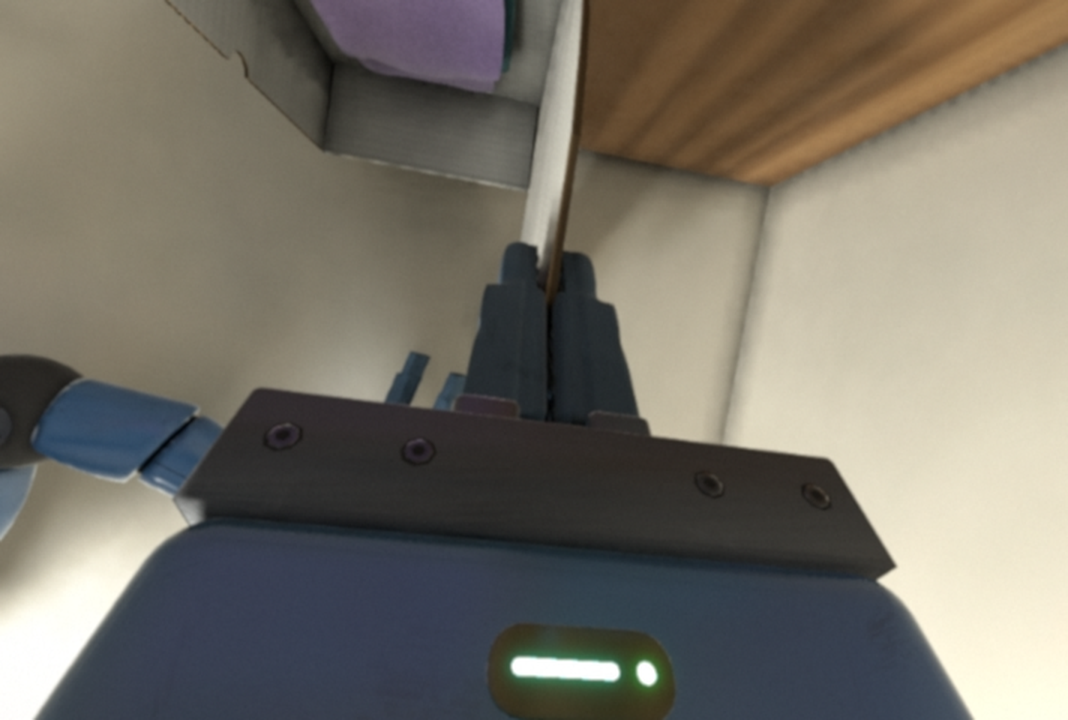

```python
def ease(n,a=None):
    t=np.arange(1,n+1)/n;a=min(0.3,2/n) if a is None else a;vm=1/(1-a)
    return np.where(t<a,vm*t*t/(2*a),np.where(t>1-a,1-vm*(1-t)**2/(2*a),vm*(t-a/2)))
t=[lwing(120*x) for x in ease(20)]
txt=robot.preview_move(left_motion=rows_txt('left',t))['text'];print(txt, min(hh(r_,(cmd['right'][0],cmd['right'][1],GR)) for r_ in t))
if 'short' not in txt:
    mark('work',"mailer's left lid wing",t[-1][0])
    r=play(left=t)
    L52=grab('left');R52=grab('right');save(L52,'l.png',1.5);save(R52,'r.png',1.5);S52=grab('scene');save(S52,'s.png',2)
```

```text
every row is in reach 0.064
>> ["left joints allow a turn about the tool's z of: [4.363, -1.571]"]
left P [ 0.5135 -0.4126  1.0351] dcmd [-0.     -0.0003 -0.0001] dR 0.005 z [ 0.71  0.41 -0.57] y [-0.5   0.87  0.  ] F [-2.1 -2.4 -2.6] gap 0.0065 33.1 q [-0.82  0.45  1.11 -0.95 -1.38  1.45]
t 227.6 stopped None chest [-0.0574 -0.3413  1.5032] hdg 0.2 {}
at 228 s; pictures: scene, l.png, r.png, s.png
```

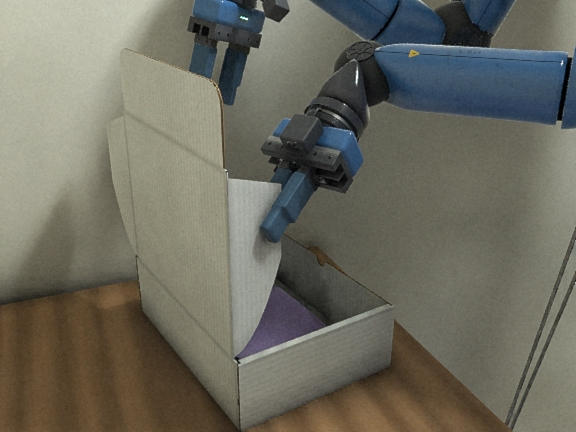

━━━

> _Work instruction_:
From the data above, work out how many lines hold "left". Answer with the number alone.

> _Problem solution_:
6